Friday, June 27, 2008

Father’s Day letters

On Father’s Day I decided to send a couple of letters to each of my daughters. They will be dated on the twins 15th birthday, 2008.

They are to be opened in 2018, and 2028. I don’t know yet how to hold and send, but there is time to figure that out.

I want the girls to remember, then, the details of today that will otherwise fade. Through their father’s eyes, his joy and worry winding like rivulets down through time, contained within the banks of their lives.

A recall of their wonder and laughter at the smooth-skinned tiny rubber boa snake that was wrapped around a stick, thinking it was hidden because it had stuck its head in a crack. My hope that there was a life lesson there. When I showed them that he thought he was safe in a cave, with most of him outside, they laughed out loud.
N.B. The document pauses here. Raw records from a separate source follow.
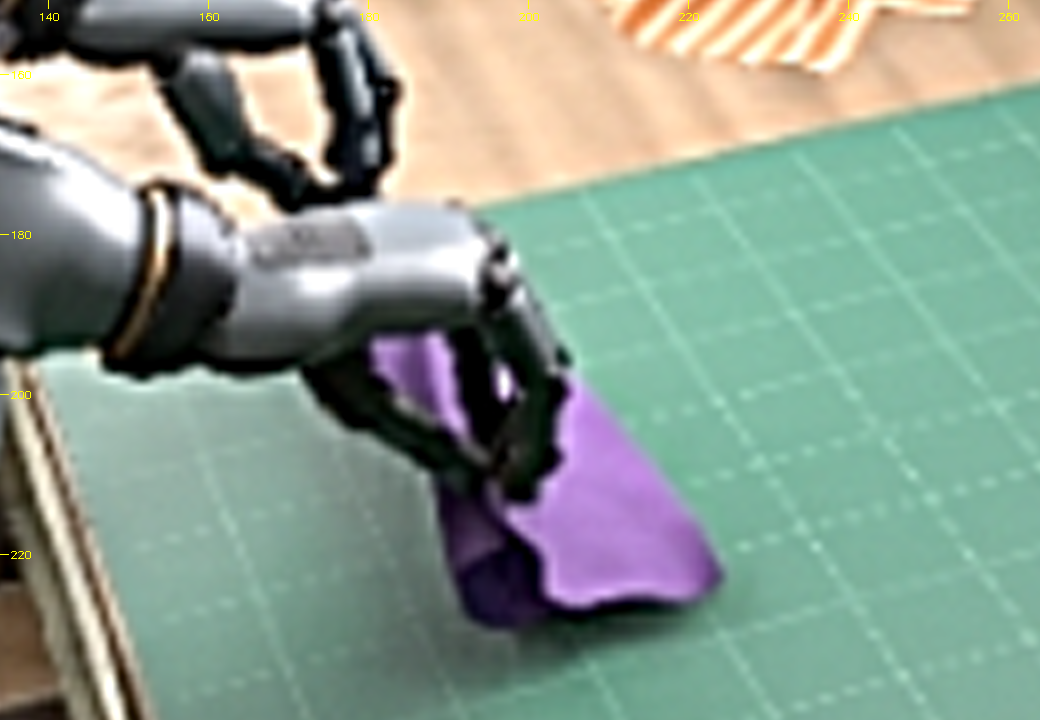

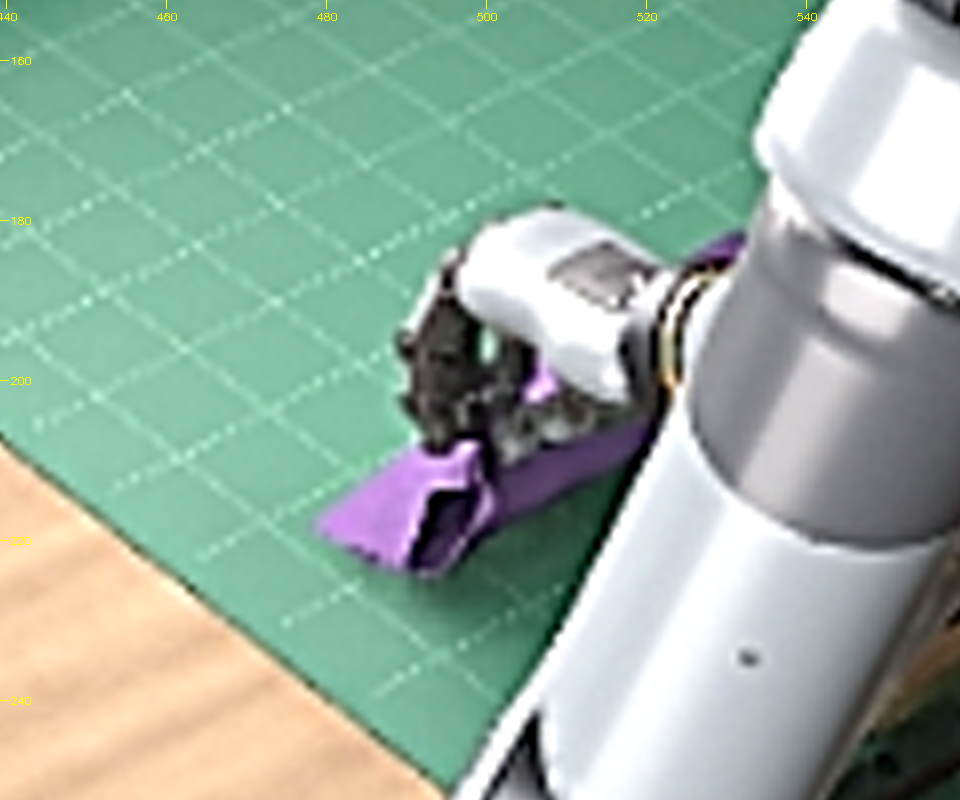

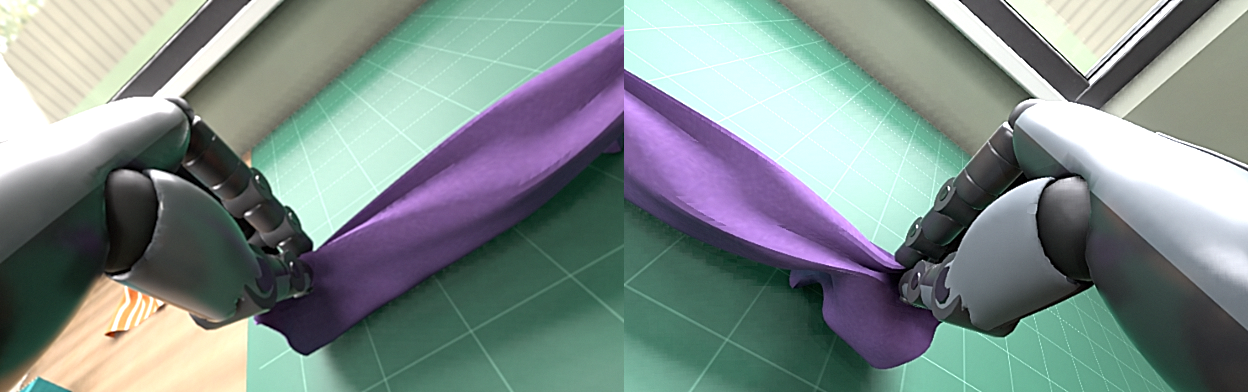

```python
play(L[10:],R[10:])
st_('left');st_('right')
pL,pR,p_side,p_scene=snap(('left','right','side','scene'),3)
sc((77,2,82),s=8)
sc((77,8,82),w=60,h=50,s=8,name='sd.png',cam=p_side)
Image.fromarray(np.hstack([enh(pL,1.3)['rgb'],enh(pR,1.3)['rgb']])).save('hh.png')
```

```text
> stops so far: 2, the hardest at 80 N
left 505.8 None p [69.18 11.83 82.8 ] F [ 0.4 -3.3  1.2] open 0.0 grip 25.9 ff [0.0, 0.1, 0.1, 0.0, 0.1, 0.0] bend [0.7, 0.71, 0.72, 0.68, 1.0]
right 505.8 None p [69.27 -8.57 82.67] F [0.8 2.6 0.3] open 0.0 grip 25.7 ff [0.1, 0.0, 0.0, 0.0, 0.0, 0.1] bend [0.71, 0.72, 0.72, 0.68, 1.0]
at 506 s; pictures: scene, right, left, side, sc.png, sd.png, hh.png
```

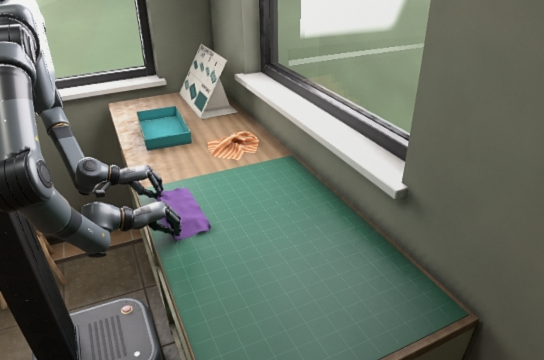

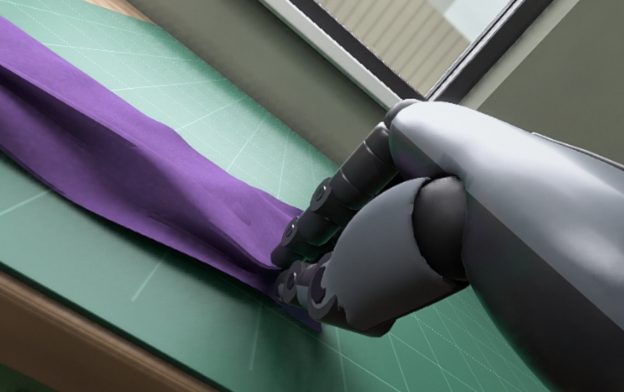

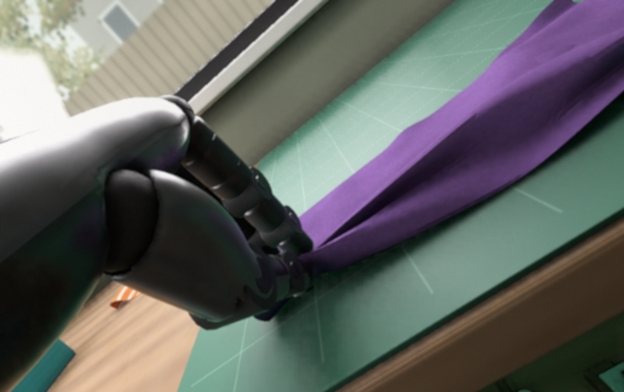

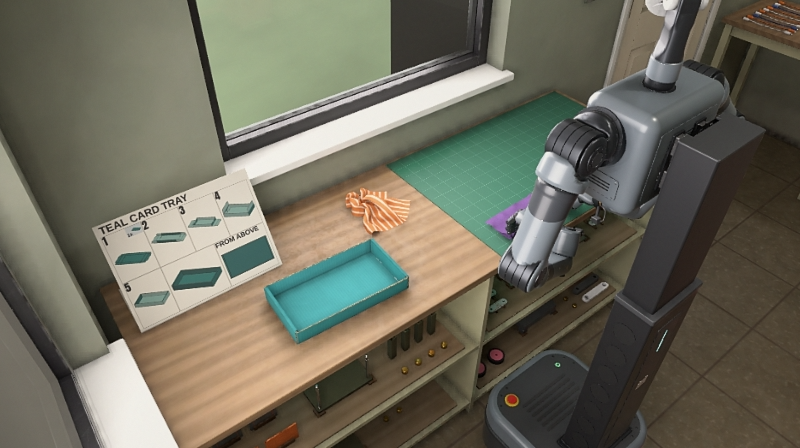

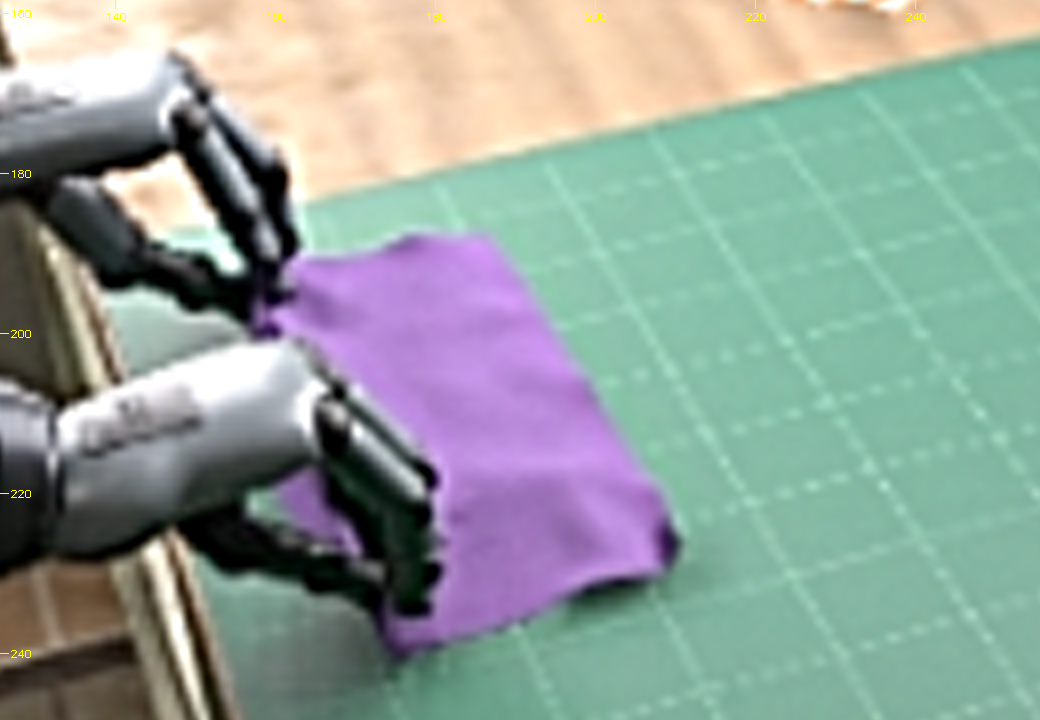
When the girls open those letters decades from now, I want to give them a fresher memory about who they were. Hopefully this will give them a better understanding of who they have become.

Will they remember the effort to carry a mattress from one room to the other when their best friend came for a sleep-over? That effort may be important in a future when they think they are too tired to get off the couch.

If we are all at any moment the summation of who we have been, today is a too thin slice of time. We stack these slices, our fears and our joys, days and nights banding like alternating colors, and after a while the pile becomes so high that we can’t go back and see with clarity this day, a day that was unremarkable except for the fact that it was the present then, with fewer bumps and scars and tools and certificates pasted to the outside.

At some point in their future I want the past to come alive. I want to count the number of holes we put in the wall playing darts when we missed the whole board. I want them to remember that some dart holes in the wall were absolutely fine at one point in their lives, that fear of consequence was not the only principal of living.

I imagine them opening the envelopes like they were letters from a friend. But instead of some far away place, the letters were posted from a far away hour, not distant in miles or memory but enveloping them now, whenever that is, tying us together in the timelessness of love.